The next town hall meeting will be held at UNLV Friday, March 2. The event, free and open to the public, begins with check-in at 6 p.m. in room A-106 of the Carol C. Harter classroom building complex, situated between the student services complex and Lied Library near the center of campus. The program will run from 6:30 to 8:30 p.m. Along with Llopis’ organization, 2012 Hispanic Voice, the evening is co-sponsored by UNLV, the Las Vegas Sun and the weekly Spanish language newspaper El Mundo.
From here, Llopis takes his road show to the University of Colorado on March 27.
He says his motive is to help elevate a people who have been unfairly homogenized but who have aspirations to achieve more and contribute more to the larger community. By identifying their goals and tapping their talent and vision, one community at a time, he said he hopes Hispanics across the country will adopt a new, proud swagger.

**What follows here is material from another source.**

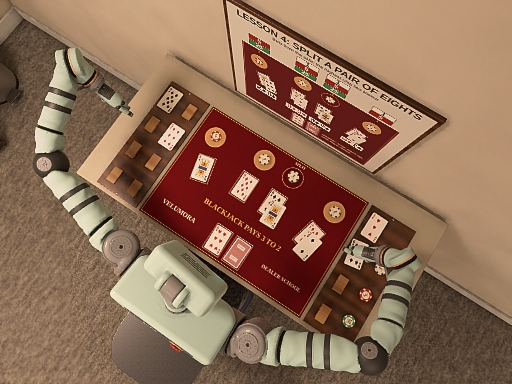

“We know that Hispanics are valuable to this country, but we’re not responsible,” Llopis said. “We need to shift our conversation from knowing we are valuable to saying we need to step up our game and contribute in better and different ways to make America better.”
Jose Melendrez, assistant vice president of UNLV’s office of diversity initiatives, said the university was proud to participate “in conversations that will empower our community. This group is traveling around the country to create a national agenda, and we want to partner with them to make sure Nevadans are at the table and our voices are being heard.”

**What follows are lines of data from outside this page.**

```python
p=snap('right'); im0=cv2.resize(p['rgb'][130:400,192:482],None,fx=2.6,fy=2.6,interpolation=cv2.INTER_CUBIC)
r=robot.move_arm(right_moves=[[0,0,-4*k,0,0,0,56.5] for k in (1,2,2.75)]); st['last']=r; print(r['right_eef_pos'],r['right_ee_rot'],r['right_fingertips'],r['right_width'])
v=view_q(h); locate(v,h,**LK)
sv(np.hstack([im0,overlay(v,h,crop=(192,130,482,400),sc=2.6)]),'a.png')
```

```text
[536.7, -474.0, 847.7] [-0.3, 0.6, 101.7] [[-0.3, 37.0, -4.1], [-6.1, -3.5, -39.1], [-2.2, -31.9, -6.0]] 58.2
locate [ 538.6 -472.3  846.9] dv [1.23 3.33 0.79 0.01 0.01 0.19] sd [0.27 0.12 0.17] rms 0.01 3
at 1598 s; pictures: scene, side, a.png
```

Among the Las Vegans helping to organize the event is Leo Murrieta, statewide coordinator for Mi Familia Vota, a nonprofit, nonpartisan organization intent on increasing political activism in the Hispanic community through voter registration campaigns and other efforts.

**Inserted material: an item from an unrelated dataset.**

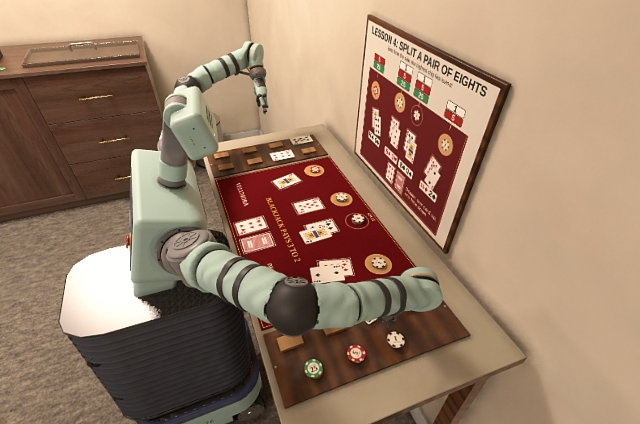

“It’s important that the Latino community come together and express issues that really matter,” he said. “For us to gather in a forum like this, and hold an open and honest discussion without a preset agenda — and without having a political party or a candidate present — is a rare opportunity. We can talk among ourselves about the issues that we need to address and about how we can move forward by becoming civic-minded and engaged.”
Why does it take someone from outside the Las Vegas community to stir local Hispanics?
“We’ve done it in the past, but sometimes it takes someone from outside to be a catalyst in driving the conversation in a direction that hasn’t been taken before,” Murrieta said. “It helps for someone with no local ties to come in and say, ‘Let’s talk.’ He can help us get on the same page, which is the first step — to find out what issues facing Hispanic families and individuals need to be addressed.
“And then we can work together to deal with the issues — whether it is to help the business community, or better communicate among ourselves, or to provide education or immigration assistance. This can be the start of that process.”
Llopis is confident there will be a good turnout next Friday.
“Every Hispanic knows the time has come to enable ourselves in ways that give us greater influence with government and business,” he said. “The town hall will get us all thinking about the value of our cultural roots to influence policymaking during a time when America is reinventing itself and requires our ‘immigrant perspective’ more than ever before.”
What will come of the evening? Bottom line, Llopis said: “We must begin to lift and support one another, to promote greater trust and support both within and outside of our Hispanic communities.”